5. Eat fiber at every meal, preferably at the beginning of the meal. Just think about starting a meal with a salad rather than bread. Soluble fiber is vital for slowing the rate at which calories enter your blood, thus enabling your insulin system to function with less stress. It also helps you maintain healthy levels of triglycerides and cholesterol. For weight loss, you want to get 30-50 grams of fiber each day.
6. Retrain your sweet tooth. The less sugar you eat, the less you crave it. Once you start eating less sugar, your taste buds change so you don’t need things to be so sweet. Cut out added sugars throughout your day. Cut out juices, soda, and refined sugars. If you crave dessert, try eating some fruit at the end of the meal. That should be enough sweetness to satisfy your taste buds.
7. Exercise.

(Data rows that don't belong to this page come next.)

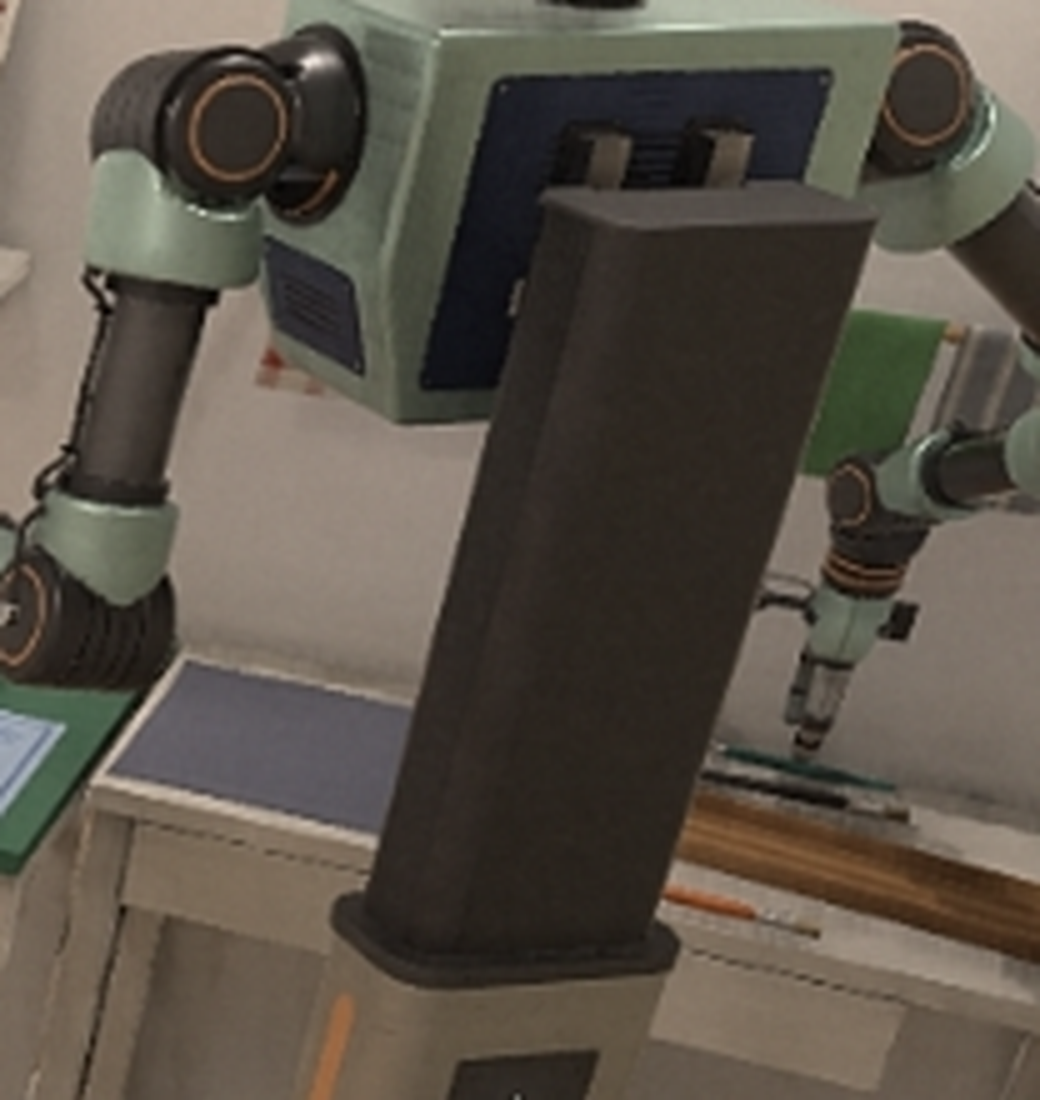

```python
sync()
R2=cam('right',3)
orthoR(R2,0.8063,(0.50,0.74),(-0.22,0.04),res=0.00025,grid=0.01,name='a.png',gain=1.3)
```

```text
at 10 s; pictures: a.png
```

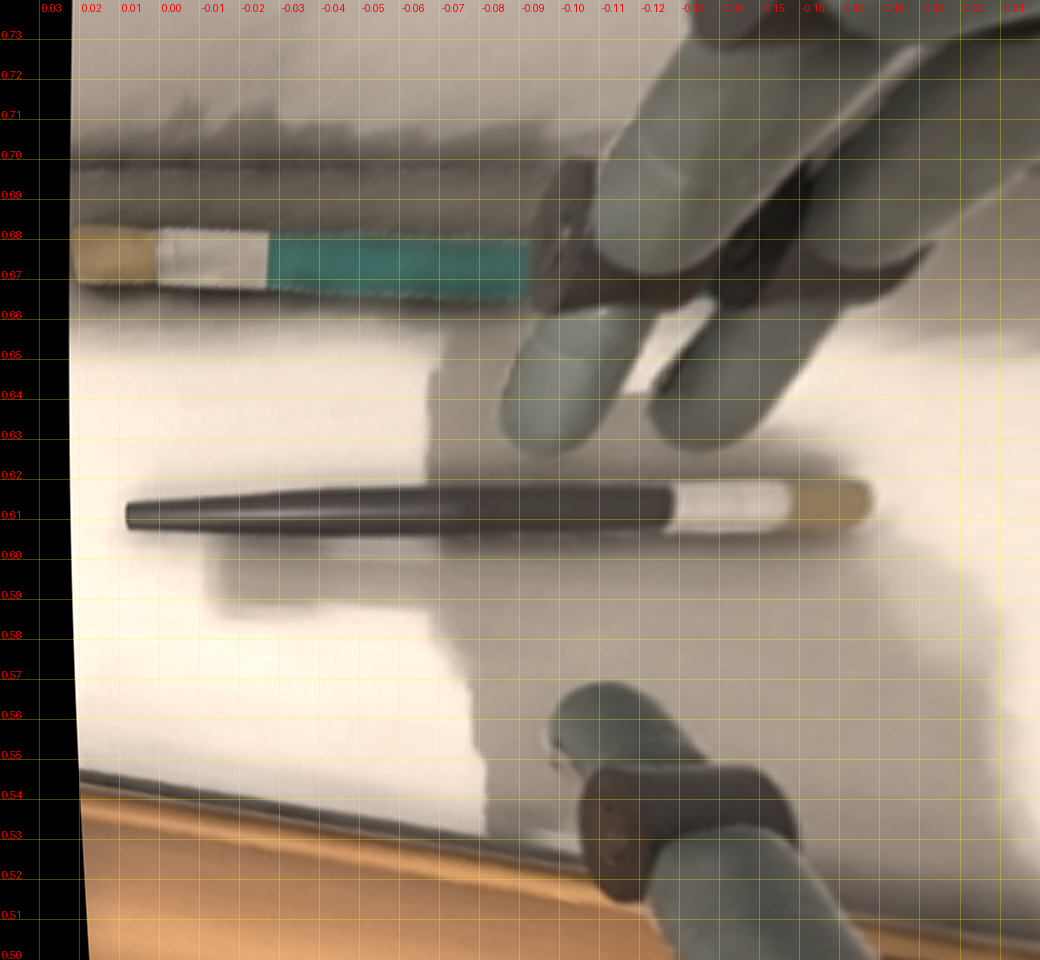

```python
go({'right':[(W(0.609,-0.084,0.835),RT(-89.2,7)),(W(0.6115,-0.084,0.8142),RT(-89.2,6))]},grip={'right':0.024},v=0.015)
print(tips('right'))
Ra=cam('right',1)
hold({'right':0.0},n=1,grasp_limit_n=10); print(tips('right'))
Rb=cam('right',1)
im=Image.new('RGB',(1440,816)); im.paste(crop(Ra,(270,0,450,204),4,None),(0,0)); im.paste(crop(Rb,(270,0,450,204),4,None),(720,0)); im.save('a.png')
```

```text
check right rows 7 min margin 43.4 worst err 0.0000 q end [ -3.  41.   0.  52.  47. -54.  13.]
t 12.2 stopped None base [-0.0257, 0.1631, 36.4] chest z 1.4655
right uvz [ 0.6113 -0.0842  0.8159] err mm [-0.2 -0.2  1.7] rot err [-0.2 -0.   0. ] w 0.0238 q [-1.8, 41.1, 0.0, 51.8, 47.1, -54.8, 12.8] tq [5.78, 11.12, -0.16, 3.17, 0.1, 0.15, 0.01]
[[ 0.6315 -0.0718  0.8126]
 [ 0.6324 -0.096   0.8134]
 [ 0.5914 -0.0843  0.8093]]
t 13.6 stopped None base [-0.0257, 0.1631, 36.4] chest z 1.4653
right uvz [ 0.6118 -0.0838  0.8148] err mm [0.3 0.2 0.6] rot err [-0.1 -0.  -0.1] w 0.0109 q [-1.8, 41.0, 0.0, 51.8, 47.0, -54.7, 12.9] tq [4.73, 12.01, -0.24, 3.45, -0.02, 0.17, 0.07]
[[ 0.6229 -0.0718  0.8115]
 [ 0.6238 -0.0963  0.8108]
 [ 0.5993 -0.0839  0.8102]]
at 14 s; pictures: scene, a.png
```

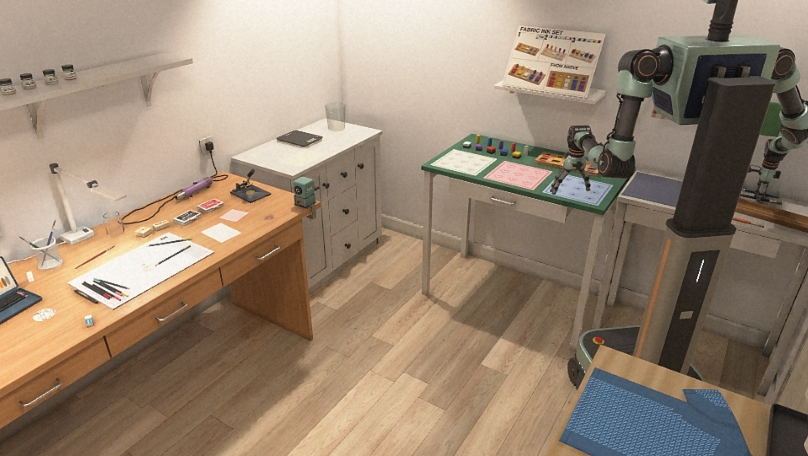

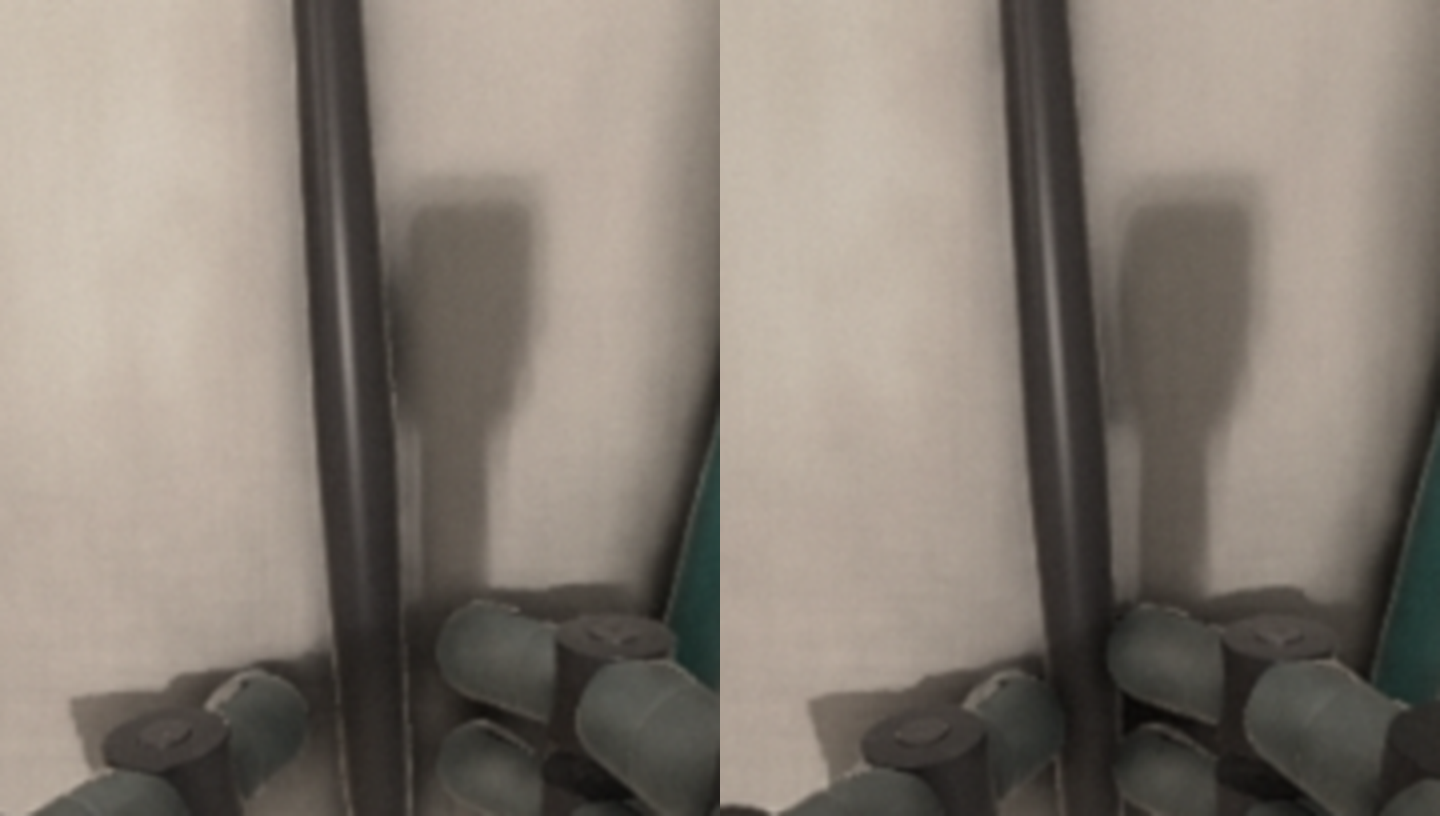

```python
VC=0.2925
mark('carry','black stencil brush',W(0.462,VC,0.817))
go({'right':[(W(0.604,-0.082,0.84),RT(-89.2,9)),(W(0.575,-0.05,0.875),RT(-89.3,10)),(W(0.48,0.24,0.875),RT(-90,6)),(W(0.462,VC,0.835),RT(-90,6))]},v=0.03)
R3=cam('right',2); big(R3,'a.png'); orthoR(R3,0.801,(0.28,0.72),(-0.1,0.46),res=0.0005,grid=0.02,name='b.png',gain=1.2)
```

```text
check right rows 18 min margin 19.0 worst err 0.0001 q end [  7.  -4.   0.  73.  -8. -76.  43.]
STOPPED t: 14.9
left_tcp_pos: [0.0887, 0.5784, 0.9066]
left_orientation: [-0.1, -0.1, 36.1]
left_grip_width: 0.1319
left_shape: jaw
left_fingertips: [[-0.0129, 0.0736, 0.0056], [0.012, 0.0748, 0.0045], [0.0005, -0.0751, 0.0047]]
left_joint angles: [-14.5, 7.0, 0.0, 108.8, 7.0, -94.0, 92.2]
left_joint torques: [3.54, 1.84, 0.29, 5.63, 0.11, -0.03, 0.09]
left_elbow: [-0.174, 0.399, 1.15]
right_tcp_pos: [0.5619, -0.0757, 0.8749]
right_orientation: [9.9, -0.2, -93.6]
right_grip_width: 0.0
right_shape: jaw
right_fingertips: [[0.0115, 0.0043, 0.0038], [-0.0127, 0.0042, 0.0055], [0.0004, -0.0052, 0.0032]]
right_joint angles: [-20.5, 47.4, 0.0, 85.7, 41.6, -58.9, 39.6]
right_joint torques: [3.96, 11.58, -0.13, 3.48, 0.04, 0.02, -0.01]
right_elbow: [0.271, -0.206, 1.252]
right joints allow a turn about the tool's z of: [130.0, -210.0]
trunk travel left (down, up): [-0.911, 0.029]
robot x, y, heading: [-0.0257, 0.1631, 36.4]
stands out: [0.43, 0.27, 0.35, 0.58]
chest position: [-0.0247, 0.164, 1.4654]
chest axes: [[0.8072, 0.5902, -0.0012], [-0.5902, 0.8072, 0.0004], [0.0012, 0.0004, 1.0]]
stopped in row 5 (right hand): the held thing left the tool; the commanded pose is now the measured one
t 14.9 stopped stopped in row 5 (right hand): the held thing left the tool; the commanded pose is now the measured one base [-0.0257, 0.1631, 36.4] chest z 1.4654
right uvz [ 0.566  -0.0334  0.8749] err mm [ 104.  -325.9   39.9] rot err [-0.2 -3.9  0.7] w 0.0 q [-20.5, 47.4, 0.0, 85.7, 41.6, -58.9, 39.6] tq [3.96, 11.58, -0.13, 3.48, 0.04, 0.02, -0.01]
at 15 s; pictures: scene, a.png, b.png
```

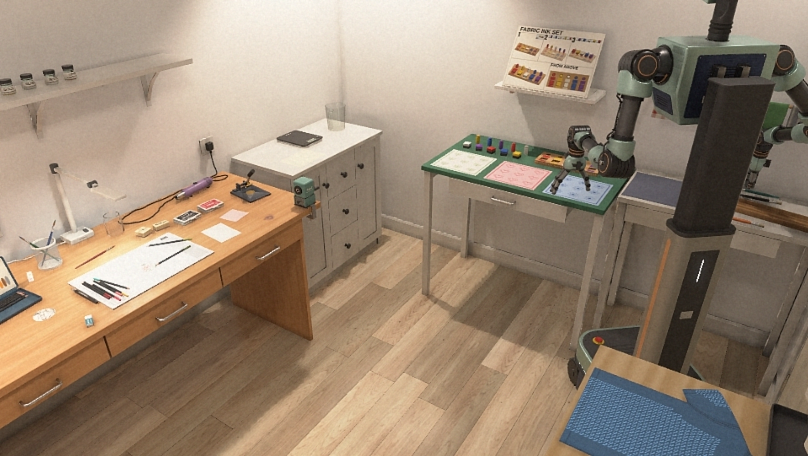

Getting physical exercise is essential to utilize the calories you are eating. Make a point to get regular refreshing exercise and use your muscles for health!
These guidelines are part of the Leptin Diet recommendations and are an optimal way of eating for blood sugar health, fat-burning, and thyroid function. It is a sustainable way of eating for ongoing health. It is not a starvation or deprivation diet. Make these simple changes today and improve your insulin function and overall health!